Union Petroleum Minister Dharmendra Pradhan
But luckily for India, oil prices nosedived by two-thirds from a high of $115 in June 2014 to well below $28 a barrel in early 2016, its lowest since 2003. Incidentally, Prime Minister Narendra Modi, who rode to power with a thumping majority three years ago at a time when crude oil prices began to cool down, used lower prices to mop up much-needed revenues for the central government by steadfastly refusing to reduce petrol and diesel prices in domestic market. The central government also went on increasing taxes on fuels as and when crude oil prices fell. The state governments followed suit and enhanced local taxes, forcing consumers to cough up exorbitant cost for fossil fuels.
However, India’s three-year honeymoon with low oil prices seems to be ending now. Crude oil prices jumped by almost 48 per cent from a low of $43 in June this year to $64 a barrel last week.
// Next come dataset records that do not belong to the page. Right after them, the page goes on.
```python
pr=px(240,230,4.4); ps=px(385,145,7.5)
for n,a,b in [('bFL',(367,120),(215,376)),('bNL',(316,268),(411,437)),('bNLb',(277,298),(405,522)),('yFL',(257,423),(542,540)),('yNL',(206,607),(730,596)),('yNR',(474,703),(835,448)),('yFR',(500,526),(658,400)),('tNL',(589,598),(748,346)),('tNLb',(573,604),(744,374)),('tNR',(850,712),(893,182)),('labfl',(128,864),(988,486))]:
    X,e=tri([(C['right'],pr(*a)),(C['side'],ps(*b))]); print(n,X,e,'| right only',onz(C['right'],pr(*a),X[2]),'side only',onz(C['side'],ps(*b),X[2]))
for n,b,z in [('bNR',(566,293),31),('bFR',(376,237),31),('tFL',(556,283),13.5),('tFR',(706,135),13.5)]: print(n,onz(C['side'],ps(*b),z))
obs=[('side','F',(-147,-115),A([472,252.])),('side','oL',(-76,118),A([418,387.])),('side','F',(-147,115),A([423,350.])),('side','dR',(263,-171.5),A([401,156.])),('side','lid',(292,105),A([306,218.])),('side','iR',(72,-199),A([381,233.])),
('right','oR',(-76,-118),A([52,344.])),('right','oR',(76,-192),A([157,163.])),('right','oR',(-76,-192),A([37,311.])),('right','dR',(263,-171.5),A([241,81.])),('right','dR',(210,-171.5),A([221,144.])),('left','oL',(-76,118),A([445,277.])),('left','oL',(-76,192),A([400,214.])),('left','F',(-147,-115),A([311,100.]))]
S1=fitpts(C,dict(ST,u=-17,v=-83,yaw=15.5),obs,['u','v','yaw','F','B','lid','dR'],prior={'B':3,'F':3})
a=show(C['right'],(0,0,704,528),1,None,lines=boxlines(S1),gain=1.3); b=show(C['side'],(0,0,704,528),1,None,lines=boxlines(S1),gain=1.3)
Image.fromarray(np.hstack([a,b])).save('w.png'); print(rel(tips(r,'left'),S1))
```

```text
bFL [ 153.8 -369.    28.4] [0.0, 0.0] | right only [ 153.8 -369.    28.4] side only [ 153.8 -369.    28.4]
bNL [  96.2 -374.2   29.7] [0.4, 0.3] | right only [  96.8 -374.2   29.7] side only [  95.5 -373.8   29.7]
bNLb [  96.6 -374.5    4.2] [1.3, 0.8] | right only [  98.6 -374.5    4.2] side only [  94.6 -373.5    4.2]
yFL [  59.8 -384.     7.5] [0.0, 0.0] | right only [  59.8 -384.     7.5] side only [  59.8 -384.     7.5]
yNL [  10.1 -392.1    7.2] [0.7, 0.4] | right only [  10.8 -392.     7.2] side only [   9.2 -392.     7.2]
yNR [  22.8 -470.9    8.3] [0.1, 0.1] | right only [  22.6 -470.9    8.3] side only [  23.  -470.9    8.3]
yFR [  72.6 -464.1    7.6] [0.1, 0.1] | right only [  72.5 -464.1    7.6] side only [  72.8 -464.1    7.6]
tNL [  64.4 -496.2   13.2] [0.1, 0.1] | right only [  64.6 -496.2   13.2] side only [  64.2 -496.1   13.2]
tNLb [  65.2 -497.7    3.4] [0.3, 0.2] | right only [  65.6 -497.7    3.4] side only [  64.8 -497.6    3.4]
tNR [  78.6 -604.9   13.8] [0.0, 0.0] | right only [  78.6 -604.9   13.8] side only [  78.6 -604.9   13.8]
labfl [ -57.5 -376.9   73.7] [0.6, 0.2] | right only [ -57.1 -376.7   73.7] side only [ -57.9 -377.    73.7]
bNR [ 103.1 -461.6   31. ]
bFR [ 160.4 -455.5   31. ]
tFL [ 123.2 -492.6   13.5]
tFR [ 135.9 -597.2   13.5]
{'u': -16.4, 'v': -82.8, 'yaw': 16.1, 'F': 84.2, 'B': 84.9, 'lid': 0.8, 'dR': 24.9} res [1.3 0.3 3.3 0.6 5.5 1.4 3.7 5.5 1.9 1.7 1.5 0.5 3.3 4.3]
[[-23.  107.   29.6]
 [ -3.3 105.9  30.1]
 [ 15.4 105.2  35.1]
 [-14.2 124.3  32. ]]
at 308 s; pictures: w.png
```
On Thursday, Brent crude prices were hovering at around $62. With political upheaval in Saudi Arabia, the world’s second largest oil producer, following the arrests of princes and elite in a purported corruption drive, and decline in production from US shale gas sources, crude oil prices are likely to go up further in coming months.
That should worry India, and, more so, the Modi government which used lower oil prices to its advantage. Already, the country’s finances are not in a good shape. The fiscal deficit has already crossed 90 per cent of the budgeted amount for the year in just six months. Economy is still reeling under the aftershocks of the note ban exercise and haphazardly-executed Goods and Services Tax (GST) as evidenced in the first quarter GDP numbers, which hit a three-year low. Against this backdrop, it will be interesting to see how the government will handle high crude prices.